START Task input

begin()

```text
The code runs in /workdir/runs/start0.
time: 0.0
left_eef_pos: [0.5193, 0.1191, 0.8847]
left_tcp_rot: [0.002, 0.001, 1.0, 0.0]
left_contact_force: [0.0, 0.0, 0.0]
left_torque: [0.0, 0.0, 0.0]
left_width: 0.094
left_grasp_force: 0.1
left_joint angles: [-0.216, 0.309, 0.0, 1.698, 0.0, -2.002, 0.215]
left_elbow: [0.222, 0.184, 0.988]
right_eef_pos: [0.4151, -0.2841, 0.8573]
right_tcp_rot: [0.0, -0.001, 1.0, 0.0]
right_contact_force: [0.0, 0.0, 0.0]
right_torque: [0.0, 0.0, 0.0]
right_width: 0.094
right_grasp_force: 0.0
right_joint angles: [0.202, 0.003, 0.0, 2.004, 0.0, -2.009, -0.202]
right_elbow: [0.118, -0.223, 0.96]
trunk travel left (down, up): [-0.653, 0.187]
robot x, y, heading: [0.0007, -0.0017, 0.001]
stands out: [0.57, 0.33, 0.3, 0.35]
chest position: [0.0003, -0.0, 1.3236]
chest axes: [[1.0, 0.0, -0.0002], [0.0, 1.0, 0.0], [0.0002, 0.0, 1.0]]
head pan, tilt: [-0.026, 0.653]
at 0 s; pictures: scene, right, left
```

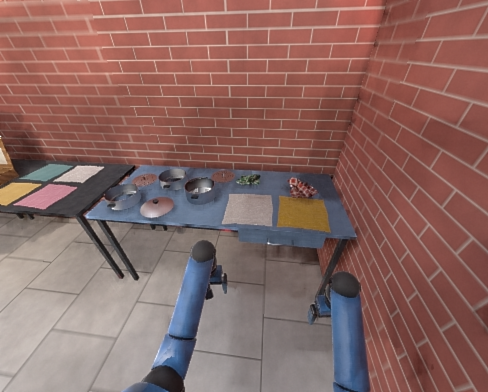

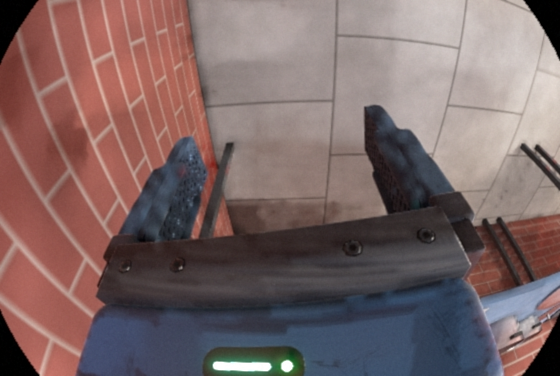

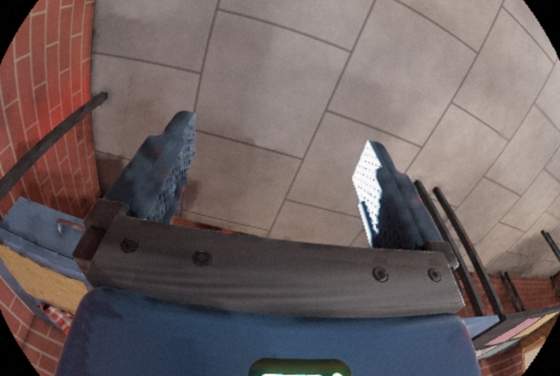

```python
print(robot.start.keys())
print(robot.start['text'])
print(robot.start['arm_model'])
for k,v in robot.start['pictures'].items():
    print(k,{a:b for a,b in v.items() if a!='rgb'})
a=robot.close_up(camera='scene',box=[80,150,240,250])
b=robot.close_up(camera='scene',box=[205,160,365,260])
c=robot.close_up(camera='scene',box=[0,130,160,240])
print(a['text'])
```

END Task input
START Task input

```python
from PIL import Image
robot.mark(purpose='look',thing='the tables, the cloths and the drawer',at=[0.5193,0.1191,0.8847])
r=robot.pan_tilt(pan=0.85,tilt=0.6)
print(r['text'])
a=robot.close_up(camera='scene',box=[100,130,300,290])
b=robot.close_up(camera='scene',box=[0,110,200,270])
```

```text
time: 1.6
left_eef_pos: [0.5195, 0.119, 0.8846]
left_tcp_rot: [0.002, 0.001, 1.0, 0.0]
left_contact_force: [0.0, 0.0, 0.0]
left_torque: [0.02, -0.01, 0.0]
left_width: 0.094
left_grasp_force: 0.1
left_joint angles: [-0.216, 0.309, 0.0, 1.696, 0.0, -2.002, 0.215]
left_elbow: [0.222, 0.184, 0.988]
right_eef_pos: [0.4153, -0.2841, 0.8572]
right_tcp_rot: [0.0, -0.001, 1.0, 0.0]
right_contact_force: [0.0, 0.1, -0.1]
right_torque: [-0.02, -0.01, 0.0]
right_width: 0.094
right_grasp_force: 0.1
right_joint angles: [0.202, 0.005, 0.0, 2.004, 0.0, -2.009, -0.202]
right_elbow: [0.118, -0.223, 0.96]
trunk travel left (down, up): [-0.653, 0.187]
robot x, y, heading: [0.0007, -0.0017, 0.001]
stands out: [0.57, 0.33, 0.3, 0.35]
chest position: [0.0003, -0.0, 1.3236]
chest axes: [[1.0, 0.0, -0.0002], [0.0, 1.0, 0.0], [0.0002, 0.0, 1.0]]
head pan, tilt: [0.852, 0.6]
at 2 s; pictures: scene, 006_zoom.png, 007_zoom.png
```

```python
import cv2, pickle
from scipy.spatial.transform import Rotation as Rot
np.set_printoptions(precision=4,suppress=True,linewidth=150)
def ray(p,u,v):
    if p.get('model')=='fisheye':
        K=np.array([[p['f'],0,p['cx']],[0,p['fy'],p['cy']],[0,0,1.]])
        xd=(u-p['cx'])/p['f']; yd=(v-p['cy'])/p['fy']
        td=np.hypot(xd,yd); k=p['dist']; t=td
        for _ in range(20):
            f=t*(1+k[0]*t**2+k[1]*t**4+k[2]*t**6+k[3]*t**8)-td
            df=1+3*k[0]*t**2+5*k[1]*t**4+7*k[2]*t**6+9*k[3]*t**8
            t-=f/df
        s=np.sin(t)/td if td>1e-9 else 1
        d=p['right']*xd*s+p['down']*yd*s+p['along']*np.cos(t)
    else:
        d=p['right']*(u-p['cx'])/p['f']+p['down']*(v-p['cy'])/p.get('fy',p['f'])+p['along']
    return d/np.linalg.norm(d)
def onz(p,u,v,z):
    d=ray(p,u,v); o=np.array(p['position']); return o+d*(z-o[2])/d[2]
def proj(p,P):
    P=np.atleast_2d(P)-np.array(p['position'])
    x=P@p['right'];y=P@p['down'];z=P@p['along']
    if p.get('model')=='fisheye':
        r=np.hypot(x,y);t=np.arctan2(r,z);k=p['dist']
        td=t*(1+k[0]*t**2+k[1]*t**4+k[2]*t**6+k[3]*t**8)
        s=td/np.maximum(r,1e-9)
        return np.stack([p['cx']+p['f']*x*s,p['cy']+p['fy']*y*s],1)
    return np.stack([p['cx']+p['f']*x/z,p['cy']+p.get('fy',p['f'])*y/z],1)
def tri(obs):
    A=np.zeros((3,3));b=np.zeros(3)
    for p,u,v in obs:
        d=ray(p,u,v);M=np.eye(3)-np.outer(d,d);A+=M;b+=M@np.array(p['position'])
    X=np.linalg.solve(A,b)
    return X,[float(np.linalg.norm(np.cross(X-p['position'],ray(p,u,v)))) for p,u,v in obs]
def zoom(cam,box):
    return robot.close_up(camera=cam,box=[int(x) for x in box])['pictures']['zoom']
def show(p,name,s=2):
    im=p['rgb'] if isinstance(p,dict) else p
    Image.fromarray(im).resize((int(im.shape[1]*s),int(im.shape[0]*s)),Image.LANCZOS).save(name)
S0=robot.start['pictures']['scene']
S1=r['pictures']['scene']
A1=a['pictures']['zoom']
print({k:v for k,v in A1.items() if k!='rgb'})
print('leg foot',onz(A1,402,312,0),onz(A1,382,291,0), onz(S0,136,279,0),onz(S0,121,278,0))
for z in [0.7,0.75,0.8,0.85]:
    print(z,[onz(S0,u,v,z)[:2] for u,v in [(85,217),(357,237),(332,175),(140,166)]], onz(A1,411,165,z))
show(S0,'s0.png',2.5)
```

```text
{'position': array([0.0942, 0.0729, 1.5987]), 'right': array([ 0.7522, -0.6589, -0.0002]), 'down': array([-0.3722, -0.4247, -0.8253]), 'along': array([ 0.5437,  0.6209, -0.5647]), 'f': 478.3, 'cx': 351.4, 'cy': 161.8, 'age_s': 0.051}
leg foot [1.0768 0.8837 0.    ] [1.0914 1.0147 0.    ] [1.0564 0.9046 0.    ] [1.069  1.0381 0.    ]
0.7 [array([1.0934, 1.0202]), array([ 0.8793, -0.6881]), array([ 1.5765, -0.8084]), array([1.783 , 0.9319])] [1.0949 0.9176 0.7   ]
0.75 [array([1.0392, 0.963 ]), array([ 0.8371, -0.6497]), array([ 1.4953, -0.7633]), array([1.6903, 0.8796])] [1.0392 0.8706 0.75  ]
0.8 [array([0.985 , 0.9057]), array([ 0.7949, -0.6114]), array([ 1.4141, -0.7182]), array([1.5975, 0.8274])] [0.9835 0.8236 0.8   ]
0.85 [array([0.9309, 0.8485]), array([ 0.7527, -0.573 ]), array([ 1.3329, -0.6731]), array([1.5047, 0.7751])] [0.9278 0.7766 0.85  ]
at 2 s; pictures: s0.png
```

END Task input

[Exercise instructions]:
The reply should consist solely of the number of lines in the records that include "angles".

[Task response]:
4